Ben Okri’s 2008 lyrical masterpiece Starbook tells the tale of a prince and a maiden, who is a sculptor in a mythical land. He said he felt the need to rewrite it because a few themes — especially the one about the slave trade — had not been picked up well enough, by readers and reviewers alike.

An entirely new version, complete with a new title and cover, is to be published as The Last Gift of the Master Artists and expected to release in August 2022. Okri won the Booker Prize for his novel The Famished Road in 1991.

He’s not the first to engage in a rewrite of his own work. Mary Shelley first published Frankenstein in 1818. However, she created a much darker version of the original book and reprinted it in 1831. During this period, Shelley was beset with personal tragedies: she lost her daughter, son and husband. This had an impact on how she visualised her main character, Dr Victor Frankenstein. In the newer version that we know today, which is extremely popular, Dr Frankenstein is fatalistic, he feels that destiny is pressing down heavily on him. Universal Pictures made Frankenstein into a movie in 1931 and followed it up with The Bride of Frankenstein in 1935 — which, at the time, was rather a new way of remixing a book into a movie.

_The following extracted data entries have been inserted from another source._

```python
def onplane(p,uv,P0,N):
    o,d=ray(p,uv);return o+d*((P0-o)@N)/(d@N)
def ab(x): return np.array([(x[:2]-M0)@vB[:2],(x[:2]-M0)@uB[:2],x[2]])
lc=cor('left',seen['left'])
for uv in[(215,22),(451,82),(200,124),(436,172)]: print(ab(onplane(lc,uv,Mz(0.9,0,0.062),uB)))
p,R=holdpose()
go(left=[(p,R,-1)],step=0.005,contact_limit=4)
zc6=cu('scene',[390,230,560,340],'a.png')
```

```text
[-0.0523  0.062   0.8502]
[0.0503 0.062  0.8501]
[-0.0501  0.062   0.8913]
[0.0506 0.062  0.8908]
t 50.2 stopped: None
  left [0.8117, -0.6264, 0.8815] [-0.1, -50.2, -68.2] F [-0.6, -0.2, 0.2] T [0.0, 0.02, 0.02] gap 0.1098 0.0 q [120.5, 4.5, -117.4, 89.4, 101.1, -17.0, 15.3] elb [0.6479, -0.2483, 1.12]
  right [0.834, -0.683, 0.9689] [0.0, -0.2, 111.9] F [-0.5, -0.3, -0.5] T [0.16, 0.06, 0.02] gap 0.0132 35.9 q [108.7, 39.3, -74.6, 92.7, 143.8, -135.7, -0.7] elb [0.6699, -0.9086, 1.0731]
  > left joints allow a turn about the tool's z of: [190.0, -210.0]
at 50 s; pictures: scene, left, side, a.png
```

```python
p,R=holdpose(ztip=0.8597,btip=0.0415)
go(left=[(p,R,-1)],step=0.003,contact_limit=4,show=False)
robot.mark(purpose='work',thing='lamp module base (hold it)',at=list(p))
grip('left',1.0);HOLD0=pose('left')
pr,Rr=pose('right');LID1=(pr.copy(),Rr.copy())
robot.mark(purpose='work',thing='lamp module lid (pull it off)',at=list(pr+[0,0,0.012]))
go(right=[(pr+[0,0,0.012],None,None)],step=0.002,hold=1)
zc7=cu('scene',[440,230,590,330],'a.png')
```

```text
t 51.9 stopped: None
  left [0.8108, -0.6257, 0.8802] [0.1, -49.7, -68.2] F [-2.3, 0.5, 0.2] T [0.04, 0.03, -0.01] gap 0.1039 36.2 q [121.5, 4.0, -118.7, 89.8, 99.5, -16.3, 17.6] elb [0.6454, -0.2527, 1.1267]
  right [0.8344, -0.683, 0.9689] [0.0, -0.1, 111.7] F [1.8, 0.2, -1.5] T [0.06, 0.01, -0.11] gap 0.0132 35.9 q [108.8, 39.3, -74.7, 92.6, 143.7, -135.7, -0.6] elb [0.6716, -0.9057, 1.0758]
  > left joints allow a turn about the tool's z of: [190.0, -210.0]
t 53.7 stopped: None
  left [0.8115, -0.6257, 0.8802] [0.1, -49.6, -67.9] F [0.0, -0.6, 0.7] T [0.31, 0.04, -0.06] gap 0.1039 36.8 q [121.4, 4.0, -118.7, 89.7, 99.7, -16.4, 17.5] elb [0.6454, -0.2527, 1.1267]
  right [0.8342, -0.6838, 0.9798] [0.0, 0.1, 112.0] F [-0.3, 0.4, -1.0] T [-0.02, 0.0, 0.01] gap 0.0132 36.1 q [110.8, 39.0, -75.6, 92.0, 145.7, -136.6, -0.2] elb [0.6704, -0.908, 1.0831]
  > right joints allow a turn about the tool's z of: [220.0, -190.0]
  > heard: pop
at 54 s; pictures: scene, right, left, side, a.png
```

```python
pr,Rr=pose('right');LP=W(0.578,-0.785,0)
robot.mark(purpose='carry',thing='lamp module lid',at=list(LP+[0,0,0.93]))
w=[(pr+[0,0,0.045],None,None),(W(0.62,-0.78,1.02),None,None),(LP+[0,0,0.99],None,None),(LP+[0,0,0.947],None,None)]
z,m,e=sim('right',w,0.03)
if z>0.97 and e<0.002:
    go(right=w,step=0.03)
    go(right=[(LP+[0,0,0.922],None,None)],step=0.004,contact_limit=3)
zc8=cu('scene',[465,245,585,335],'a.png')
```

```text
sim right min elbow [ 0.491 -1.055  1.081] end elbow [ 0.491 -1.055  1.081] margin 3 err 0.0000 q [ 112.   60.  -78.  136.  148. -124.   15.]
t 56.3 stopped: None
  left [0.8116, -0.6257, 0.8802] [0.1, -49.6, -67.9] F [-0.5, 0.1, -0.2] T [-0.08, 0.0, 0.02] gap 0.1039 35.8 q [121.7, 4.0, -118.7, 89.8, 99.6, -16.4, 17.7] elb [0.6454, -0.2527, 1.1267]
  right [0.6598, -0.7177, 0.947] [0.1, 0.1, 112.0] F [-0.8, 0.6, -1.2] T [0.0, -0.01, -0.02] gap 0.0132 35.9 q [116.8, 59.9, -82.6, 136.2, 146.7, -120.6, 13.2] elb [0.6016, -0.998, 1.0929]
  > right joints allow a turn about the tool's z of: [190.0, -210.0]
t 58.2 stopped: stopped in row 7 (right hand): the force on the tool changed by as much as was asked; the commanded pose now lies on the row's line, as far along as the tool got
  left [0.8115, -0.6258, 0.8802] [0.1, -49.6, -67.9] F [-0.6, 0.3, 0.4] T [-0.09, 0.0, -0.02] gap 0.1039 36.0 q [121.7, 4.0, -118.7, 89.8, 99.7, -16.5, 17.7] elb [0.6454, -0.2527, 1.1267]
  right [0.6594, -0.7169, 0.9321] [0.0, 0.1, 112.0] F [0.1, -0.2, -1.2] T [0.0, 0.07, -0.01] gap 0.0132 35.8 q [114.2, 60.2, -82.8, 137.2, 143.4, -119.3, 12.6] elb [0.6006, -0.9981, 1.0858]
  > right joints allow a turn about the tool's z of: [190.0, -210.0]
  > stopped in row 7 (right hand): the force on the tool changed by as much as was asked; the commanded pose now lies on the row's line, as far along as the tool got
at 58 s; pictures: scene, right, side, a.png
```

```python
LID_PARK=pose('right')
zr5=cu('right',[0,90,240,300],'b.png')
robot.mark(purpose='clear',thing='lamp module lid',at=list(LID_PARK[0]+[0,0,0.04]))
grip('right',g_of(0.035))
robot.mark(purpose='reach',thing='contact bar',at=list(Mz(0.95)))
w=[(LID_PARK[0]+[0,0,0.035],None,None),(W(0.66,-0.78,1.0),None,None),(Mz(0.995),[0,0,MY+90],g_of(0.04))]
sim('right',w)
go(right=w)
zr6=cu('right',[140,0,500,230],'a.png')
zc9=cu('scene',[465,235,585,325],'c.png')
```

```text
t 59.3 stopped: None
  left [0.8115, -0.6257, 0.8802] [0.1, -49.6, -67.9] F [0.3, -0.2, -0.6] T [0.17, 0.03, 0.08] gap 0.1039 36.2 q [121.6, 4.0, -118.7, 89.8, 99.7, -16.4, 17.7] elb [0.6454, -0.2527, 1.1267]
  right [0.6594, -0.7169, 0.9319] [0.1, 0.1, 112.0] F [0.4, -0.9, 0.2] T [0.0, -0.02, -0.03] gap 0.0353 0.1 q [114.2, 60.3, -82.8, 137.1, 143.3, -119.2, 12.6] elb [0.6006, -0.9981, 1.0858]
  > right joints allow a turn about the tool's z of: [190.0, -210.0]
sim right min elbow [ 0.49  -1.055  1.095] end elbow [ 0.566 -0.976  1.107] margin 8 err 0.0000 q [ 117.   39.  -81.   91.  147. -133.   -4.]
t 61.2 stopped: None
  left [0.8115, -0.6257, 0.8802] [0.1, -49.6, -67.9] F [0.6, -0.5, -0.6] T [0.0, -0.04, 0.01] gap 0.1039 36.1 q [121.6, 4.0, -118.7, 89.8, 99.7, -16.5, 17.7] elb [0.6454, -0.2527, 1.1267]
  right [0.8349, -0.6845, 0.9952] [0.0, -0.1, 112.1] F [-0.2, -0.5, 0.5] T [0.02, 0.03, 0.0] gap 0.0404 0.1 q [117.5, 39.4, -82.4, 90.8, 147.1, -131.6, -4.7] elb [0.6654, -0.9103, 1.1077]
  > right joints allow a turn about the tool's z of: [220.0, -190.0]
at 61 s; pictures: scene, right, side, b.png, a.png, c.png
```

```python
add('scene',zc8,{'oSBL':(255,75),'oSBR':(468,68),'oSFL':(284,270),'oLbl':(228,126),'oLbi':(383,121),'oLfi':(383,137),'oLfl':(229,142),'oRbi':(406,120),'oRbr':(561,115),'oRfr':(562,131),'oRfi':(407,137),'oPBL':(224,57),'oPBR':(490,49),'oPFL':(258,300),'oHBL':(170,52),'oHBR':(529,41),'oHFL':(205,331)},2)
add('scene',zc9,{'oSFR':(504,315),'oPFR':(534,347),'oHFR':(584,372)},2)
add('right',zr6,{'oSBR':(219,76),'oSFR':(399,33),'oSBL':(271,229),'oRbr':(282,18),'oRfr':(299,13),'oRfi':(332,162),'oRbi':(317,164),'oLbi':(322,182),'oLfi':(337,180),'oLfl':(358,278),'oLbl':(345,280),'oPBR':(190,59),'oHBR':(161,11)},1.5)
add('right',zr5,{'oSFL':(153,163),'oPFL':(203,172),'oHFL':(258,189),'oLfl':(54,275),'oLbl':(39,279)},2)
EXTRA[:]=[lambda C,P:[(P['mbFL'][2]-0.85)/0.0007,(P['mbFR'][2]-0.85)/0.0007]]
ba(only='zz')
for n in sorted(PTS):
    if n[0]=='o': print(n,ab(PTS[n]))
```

How difficult is it to remix a book?

Himanjali Sankar, editorial director of Simon & Schuster India, says, “I don’t think it’s daunting as much as an exciting, innovative exercise and, finally, the end result will be a book that should be judged for itself rather than in comparison with the original. I don’t think I can name a classic that deserves to be re-written… it’s really up to an author to choose a book she loves and reimagine it in a way that’s not been done before.”

Himanjali’s own favourites are Jo Nesbo’s Macbeth, Ruth Ware’s The Turn of the Key, The Missing Queen by Samhita Arni and Jean Rhys’ Wide Sargasso Sea which provides a fascinating post-colonial prequel to Jane Eyre.

Sequels by far might be the easier way out while writing a remix because they offer considerable freedom to set up a whole new plot. For instance, in After the Death of Don Juan by Sylvia Townsend Warner, the story opens in Seville, Spain. Don Juan has been snatched by demons, in retribution for his attack on Dona Ana’s father. Don Juan’s own servant was witness to the event. Grieving for her father, Dona Ana finally marries her betrothed Don Ottavio — though her mind seems more taken up with the fate of Don Juan.

The book explores whether Don Juan has really been taken by demons or whether he has fled to pursue his notorious ways elsewhere! (Don Juan of course is originally Lord Byron’s legendary libertine.)

The oddest of the remix tribe would be books that borrow only the name of a very popular character. Cinderella Goes to the Morgue by Nancy Spain has nothing to do with Cinderella. Breakfast at Darcy’s by Ali McNamara has nothing to do with Will Darcy; in fact, Darcy McCall is the woman protagonist of this book. However, such titles cleverly capture the reader’s interest with a popular character as a hook.

The bottom line seems to be that remixing is a great way to cut through the clutter and get noticed… and perhaps there are many more waiting in the wings.